Across the United States, many young women come into college hoping to join a sorority. For some, Greek life is a fun, positive way to create lasting friendships and find a “home” on campus. However, underneath the facade of smiling “sisters” in matching T-shirts sometimes lies the dangerous world of hazing, slut-shaming, rape culture and a slew of other unjust practices.
For Lucy Taylor, a 2020 college graduate, her experience in Greek life was not the supportive sisterhood she had hoped for.
After rushing and receiving a bid from her dream sorority, Taylor was loving her new “socialite status,” as well as the parties and friendships that accompanied it. However, the summer after joining Greek life, things started to go downhill for her.
Taylor posted a bikini picture in the summer of 2017 that would start the long battle between her and “sorority world.” When Taylor’s Instagram picture was deemed “scandalous,” she was faced with harsh rules, sexist policies and little support from her brand new sisters.
This was not the first time Taylor had felt alienated and uncomfortable in her sorority, and it wouldn’t be the last.
In the fall of 2017, Taylor was raped by a fraternity pledge. While her sorority sisters sympathized with her, it seemed to Taylor that sexual assault was far too common within the Greek system. To many girls, blurry consent and rapey situations were “normal,” and what Taylor went through was “just another Friday night.”
As Taylor’s experience in Greek life began to hurt her in more ways than one, she made the difficult, yet necessary decision to disaffiliate and move out of her sorority house mid-semester. However, her story doesn’t stop there.
Since leaving her sorority, Taylor has been persistent in her efforts to seek justice for herself and bring awareness to the dangers of Greek life that exist everywhere.
Taylor became the host of SNAPPED, a six-episode podcast series where Taylor gives us the uncensored truth about her experience in Greek life, including why she left and the aftermath that accompanied her decision to “desisterize.”
Taylor said she’s known since 2018 that she wanted to tell her story, as she felt the cultural silence from her school and society in general about how toxic these organizations can be was deafening. The only question was how could Taylor tell her story?

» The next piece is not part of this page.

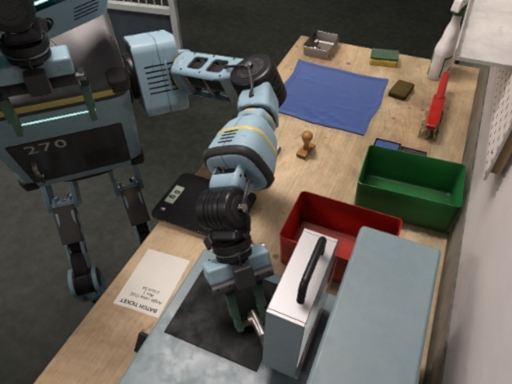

Initially, SNAPPED was a web series that featured interviews with other people who went through similar experiences within the Greek system. You can check these out on Instagram at @snappedthepodcast. Taylor began filming the webseries in 2019, but ultimately decided that it didn’t feel right and wanted more time to reflect on, as well as gain distance from her experience before she shared her story.
“This podcast would have looked a lot different if it was released two years ago,” Taylor said. “I’m a lot more detached from the situation now and that has definitely helped a lot.”
Taylor studied abroad in the fall of 2019, and she took a class on podcast production, which got her interested in using that platform to tell her story.
Using a podcast studio abroad, Taylor began converting her webseries to a podcast and incorporated the storytelling techniques she had learned in class. After multiple years of brainstorming, filming and building the confidence to share her story, episode 1 of SNAPPED was released on May 14.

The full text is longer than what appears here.